As Sandy Hook conspiracy theorist and InfoWars founder Alex Jones now faces the prospect of turning over all of the company’s marketing and financial documents, Connecticut legal experts believe a Superior Court judge’s ruling late last week will not have a chilling effect on mainstream media outlets.
And, those experts say, they believe the order by Judge Barbara Bellis is part of the normal discovery process and should not set off alarm bells throughout newsrooms in the country.
Bellis ruled Friday morning that the Sandy Hook families suing Jones for defamation will be granted access to the internal business, financial and marketing documents of Jones’ companies. The documents and information Jones was ordered to surrender include letters, memos, emails, text messages, instant messenger logs or other electronic communications concerning, among others, shooter Adam Lanza, mention of alleged crisis actors and the investigation into the December 2012 Sandy Hook Elementary School massacre that left 26 dead.
Soon after the incident, Jones maintained the shooting was a hoax and that the families involved were paid crisis actors.
None of the four experts who spoke to the Connecticut Law Tribune described Jones’ InfoWars as a legitimate news outlet. And they all agreed Bellis was right.
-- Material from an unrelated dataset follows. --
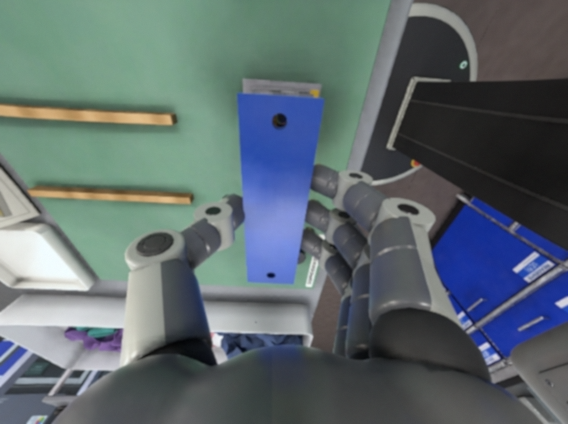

“In terms of discovery and the production of relevant documents, the judge made the right ruling in this case,” said Susan Filan, of counsel for Cohen & Wolf,
Filan, a former prosecutor who is also a former NBC and MSNBC analyst, said, “I don’t think this will have a chilling effect on the media. First of all, I do not consider him to be a legitimate news outlet and, secondly, I don’t know that the First Amendment was properly invoked in this context. If you are going to profit off tragedy, you need to be willing to pay the price of being subjected to a fair legal process.”
InfoWars sells several products, including survivalist gear, on its website.
University of Connecticut law professor Leslie Levin, who has taught a media and law course, said the Jones case was not a typical libel or invasion-of-privacy proceeding. In such cases, Levin said, “You normally would not get this kind of materials.”
The CUTPA Factor
Levin believes it was a smart strategy for the plaintiff lawyers, who are from Bridgeport’s Koskoff, Koskoff & Bieder, to invoke the Connecticut Unfair Trade Practices Act, or CUTPA.
Levin said mainstream news outlets need not fear this ruling because, unlike Jones, they do not sell other products and make sensational claims.
“Legitimate news outlets have nothing to worry about,” Levin said Tuesday. “They are not selling goods in connection with their news-producing work. The Hartford Courant and the Connecticut Law Tribune, for example, are not selling products for people to buy at the same time. If, for example, the Courant were trying to sell vitamins that they claimed extended people’s lives and were producing news stories that were sensational and false to try to get people to look at their website and see those products, they might have something to worry about.”
Levin said the plaintiffs attorneys invoked CUTPA, alleging Jones “deliberately used false narratives as a part of a marketing scheme that brought his business millions of dollars in revenue. This was the hook, I believe, for them to be able to get all of this information.”
In the end, legal experts said, the judge’s ruling was part of the normal discovery process.
“All this means is that he needs to comply with whatever rules are applicable. The plaintiff requested financial information. Why is he privileged not to provide a lawful discovery request? It’s that simple,” said Alan Neigher, a Westport solo practitioner who specializes in media law, defamation and libel. “I’m sure this guy will put up all kinds of First Amendment issues and argue that this is an onerous burden that will disclose confidential sources. But the media has protections from releasing legitimate confidential sources for legitimate reasons, such as information that would endanger someone’s life or endanger the ability to gather news effectively.”
Marty Margulies, professor of law emeritus at Quinnipiac University’s School of Law and a Sandy Hook resident, said, “As far as I can tell the order merely implements normal discovery requirements, mainly that parties make available to opponents all relevant information. Judges have inherent powers to limit discovery by vetoing requests that would be harassing or that seeks irrelevant material or otherwise abuses the discovery process.”